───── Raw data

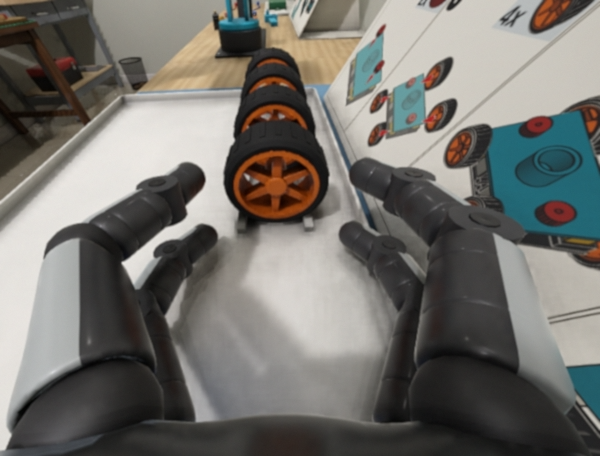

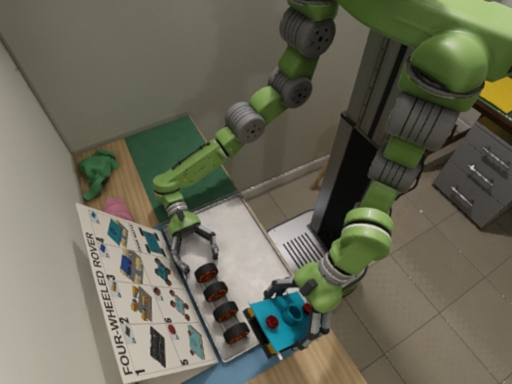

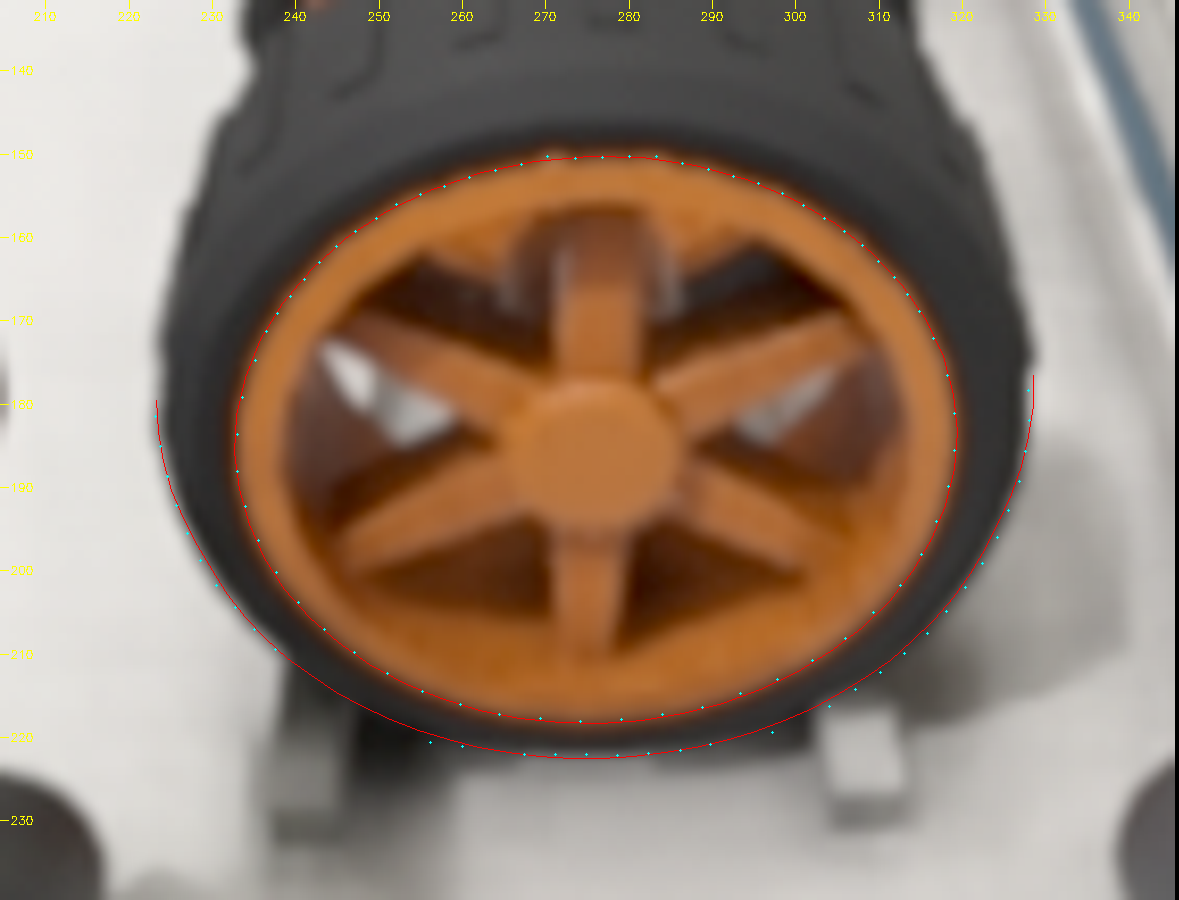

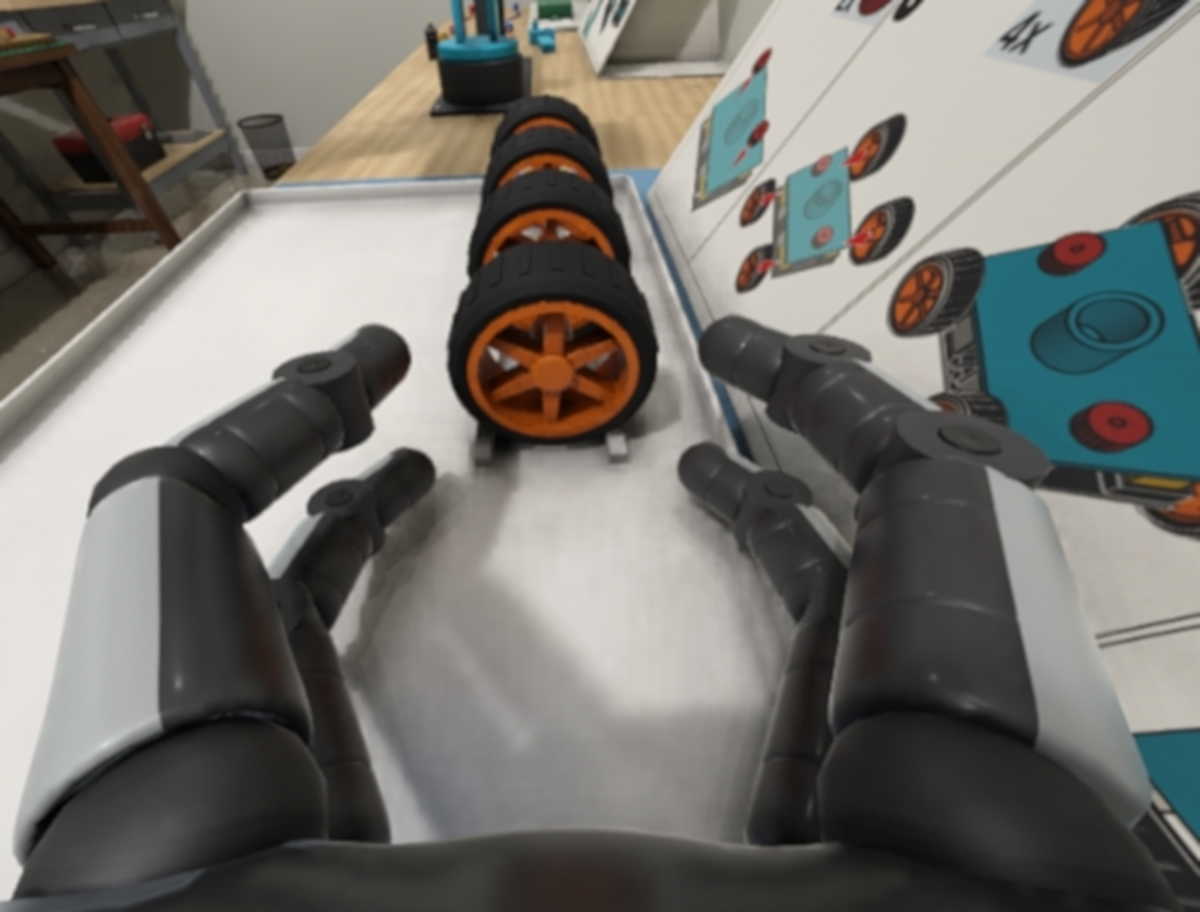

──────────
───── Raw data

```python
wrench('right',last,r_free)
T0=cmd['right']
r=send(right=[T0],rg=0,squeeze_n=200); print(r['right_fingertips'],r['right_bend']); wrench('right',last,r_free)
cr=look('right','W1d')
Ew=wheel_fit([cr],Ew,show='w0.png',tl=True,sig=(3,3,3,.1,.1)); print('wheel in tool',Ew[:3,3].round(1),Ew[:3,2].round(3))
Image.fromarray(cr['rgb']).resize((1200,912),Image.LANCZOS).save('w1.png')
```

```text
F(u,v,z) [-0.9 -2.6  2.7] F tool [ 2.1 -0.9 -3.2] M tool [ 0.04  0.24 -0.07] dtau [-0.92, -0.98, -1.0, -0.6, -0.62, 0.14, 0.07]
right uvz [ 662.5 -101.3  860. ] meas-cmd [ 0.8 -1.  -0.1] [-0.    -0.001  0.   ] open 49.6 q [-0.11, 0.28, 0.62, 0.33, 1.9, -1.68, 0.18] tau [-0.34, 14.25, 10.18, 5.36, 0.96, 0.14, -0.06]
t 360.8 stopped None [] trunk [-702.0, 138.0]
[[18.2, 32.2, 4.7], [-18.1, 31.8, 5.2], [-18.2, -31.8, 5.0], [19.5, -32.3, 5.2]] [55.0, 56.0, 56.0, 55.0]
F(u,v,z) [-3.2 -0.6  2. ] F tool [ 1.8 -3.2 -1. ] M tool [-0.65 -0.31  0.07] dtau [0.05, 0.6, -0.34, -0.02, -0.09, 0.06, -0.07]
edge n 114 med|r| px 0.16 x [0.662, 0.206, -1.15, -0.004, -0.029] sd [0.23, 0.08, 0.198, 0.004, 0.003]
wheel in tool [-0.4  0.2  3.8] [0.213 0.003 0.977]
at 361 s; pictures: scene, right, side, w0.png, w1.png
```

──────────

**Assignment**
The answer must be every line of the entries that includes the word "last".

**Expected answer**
wrench('right',last,r_free)
r=send(right=[T0],rg=0,squeeze_n=200); print(r['right_fingertips'],r['right_bend']); wrench('right',last,r_free)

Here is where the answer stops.